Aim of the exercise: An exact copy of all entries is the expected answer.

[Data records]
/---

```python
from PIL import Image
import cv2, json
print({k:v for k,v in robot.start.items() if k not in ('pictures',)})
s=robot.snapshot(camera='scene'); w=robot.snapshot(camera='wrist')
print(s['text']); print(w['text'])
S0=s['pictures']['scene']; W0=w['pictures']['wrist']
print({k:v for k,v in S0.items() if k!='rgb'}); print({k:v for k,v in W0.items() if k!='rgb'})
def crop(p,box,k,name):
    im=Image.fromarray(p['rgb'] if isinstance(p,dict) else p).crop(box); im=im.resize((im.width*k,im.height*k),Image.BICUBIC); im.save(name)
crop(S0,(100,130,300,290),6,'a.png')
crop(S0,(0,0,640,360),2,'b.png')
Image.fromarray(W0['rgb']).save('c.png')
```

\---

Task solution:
```python
from PIL import Image
import cv2, json
print({k:v for k,v in robot.start.items() if k not in ('pictures',)})
s=robot.snapshot(camera='scene'); w=robot.snapshot(camera='wrist')
print(s['text']); print(w['text'])
S0=s['pictures']['scene']; W0=w['pictures']['wrist']
print({k:v for k,v in S0.items() if k!='rgb'}); print({k:v for k,v in W0.items() if k!='rgb'})
def crop(p,box,k,name):
    im=Image.fromarray(p['rgb'] if isinstance(p,dict) else p).crop(box); im=im.resize((im.width*k,im.height*k),Image.BICUBIC); im.save(name)
crop(S0,(100,130,300,290),6,'a.png')
crop(S0,(0,0,640,360),2,'b.png')
Image.fromarray(W0['rgb']).save('c.png')
```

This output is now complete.